When human lung epithelial cells are exposed to equivalent doses of nano-sized (left) or micro-sized (right) metallic nickel particles, activated HIF-1 alpha pathways (stained green) appear mostly with the nanoparticles. Image: Brown University |
All the excitement about nanotechnology comes down to
this: Structures of materials at the scale of billionths of a meter take on
unusual properties. Technologists often focus on the happier among these
newfound capabilities, but new research by an interdisciplinary team of
scientists at Brown
University finds that
nanoparticles of nickel activate a cellular pathway that contributes to cancer
in human lung cells.
“Nanotechnology has tremendous potential and promise for
many applications,” says Agnes Kane, chair of the Department of Pathology and
Laboratory Medicine in The Warren Alpert Medical School of Brown University. “But the lesson is that we have to learn to be able to design them more
intelligently and, if we recognize the potential hazards, to take adequate
precautions.”
Kane is the senior author of the study published online
in Toxicological Sciences.
Nickel nanoparticles had already been shown to be
harmful, but not in terms of cancer. Kane and her team of pathologists,
engineers and chemists found evidence that ions on the surface of the particles
are released inside human epithelial lung cells to jumpstart a pathway called
HIF-1 alpha. Normally the pathway helps trigger genes that support a cell in
times of low oxygen supply, a problem called hypoxia, but it is also known to
encourage tumor cell growth.
“Nickel exploits this pathway, in that it tricks the cell
into thinking there’s hypoxia but it’s really a nickel ion that activates this
pathway,” says Kane, whose work is supported by a National Institues of Health
Superfund Research Program Grant. “By activating this pathway it may give
premalignant tumor cells a head start.”
Size matters
The research team, led by postdoctoral research associate and first author Jodie
Pietruska, exposed human lung cells to nanoscale particles of metallic nickel
and nickel oxide, and larger microscale particles of metallic nickel. A key
finding is that while the smaller particles set off the HIF-1 alpha pathway,
the larger metallic nickel particles proved much less problematic.
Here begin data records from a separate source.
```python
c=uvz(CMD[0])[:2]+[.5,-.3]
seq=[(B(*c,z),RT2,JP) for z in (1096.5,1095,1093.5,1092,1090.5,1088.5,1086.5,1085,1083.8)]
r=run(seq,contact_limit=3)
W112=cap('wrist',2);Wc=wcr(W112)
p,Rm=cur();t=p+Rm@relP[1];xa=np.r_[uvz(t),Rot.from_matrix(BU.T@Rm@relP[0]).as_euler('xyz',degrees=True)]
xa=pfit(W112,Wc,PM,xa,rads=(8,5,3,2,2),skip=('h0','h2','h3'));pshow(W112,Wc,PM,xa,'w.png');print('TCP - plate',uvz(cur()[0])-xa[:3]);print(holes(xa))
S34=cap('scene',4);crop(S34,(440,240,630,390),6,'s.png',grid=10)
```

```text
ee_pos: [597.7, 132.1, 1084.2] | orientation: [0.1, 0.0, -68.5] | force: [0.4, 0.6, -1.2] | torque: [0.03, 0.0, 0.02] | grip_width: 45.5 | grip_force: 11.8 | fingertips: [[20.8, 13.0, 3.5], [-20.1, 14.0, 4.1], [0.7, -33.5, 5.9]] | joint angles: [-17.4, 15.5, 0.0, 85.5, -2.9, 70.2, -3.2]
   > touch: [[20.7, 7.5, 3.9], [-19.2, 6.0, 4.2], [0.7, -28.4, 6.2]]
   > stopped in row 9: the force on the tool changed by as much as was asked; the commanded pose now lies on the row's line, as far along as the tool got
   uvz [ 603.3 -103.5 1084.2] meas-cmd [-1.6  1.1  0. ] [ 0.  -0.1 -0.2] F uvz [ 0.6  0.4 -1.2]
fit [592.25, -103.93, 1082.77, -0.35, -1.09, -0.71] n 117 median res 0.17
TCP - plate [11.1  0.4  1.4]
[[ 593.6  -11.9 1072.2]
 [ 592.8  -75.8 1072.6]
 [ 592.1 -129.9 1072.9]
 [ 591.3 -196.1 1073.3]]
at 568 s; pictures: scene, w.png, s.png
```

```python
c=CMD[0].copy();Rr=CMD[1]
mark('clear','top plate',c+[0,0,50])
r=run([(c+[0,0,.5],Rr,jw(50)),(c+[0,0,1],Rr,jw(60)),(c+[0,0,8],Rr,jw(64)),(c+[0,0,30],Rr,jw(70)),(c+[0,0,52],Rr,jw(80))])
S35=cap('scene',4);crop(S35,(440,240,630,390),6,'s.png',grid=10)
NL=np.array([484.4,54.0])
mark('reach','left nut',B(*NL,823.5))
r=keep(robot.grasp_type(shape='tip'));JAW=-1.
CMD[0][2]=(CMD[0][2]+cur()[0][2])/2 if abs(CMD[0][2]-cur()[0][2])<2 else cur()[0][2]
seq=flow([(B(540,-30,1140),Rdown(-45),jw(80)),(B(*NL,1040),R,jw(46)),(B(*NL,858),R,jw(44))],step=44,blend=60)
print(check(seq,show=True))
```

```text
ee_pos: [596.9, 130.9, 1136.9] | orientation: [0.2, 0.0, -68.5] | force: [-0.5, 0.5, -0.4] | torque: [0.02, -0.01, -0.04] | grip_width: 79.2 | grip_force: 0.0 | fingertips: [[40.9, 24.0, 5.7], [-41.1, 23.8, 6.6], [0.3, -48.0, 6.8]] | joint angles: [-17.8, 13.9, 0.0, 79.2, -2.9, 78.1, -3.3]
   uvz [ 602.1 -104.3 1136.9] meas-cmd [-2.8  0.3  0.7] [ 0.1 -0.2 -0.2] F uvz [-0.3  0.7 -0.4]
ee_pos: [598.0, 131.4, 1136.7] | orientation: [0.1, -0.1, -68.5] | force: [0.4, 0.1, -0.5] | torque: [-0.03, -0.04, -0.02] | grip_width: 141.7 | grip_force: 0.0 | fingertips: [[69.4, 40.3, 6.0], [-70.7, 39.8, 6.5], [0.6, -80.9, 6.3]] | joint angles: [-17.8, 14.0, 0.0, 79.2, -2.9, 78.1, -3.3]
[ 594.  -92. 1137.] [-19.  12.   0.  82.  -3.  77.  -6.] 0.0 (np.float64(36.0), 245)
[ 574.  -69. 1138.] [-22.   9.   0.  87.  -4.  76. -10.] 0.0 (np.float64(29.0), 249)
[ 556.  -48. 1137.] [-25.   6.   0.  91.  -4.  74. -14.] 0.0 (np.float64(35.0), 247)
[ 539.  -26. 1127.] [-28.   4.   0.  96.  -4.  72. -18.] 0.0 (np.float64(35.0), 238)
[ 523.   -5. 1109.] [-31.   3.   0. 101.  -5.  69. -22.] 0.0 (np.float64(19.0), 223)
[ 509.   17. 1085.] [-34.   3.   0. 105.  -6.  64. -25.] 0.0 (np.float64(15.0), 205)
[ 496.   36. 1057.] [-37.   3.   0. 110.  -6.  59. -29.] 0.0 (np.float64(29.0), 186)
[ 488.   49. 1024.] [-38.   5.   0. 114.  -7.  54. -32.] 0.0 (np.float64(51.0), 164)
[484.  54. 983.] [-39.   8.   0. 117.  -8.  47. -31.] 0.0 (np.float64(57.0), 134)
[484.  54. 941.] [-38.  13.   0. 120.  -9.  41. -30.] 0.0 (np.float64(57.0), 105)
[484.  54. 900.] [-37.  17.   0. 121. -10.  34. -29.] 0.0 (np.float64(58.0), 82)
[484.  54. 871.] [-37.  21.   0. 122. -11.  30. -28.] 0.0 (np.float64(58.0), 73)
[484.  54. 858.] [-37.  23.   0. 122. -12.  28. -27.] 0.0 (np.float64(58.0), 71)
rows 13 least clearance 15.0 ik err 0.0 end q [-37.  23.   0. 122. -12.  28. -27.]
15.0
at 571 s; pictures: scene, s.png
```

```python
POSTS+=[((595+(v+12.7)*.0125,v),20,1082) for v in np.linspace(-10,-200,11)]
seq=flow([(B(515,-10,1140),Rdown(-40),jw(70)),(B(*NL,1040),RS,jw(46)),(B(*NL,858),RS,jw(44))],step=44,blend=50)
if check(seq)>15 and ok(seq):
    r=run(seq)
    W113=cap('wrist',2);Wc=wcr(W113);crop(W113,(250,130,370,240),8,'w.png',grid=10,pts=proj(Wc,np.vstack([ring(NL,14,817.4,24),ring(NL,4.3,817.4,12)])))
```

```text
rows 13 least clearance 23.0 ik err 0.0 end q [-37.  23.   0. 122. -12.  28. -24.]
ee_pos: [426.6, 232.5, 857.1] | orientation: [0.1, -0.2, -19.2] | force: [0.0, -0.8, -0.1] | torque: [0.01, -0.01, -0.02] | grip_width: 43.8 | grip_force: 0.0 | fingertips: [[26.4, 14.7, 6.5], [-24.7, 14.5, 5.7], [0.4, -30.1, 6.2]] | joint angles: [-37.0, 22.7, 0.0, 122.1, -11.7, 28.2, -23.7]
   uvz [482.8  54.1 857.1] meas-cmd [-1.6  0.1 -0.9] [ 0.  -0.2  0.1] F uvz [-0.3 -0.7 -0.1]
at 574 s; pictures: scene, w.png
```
In other words, getting down to the nanoscale made the
metallic nickel particles more harmful and potentially cancer-causing. Kane
says the reason might be that for the same amount of metal by mass, nanoscale particles
expose much more surface area and that makes them much more chemically reactive
than microscale particles.
Another important result from the work is data showing a
big difference in how nickel nanoparticles and nickel oxide nanoparticles react
with cells, Pietruska says. The nickel oxide particles are so lethal that the
cells exposed to them died quickly, leaving no opportunity for cancer to
develop. Metallic nickel particles, on the other hand, were less likely to kill
the cells. That could allow the hypoxia pathway to lead to the cell becoming
cancerous.
“What is concerning is the metallic nickel nanoparticles
caused sustained activation but they were less cytotoxic,” Pietruska says. “Obviously a dead cell can’t be transformed.”
Although Kane said the findings should raise clear
concerns about handling nickel nanoparticles, for instance to prevent airborne
exposure to them in manufacturing, they are not all that’s needed to cause
cancer. Cancer typically depends on a number of unfortunate changes, Kane says.
Also, she says, the study looked at the short-term effects of nickel
nanoparticle exposure in cells in a lab, rather than over the long term in a
whole organism.
Still, in her lab Kane employs significant safeguards to
keep researchers safe.
“We handle all these materials under biosafety level 2 containment
conditions,” she says. “I don’t want anyone exposed. We’re handling them as
though they were an airborne carcinogen.”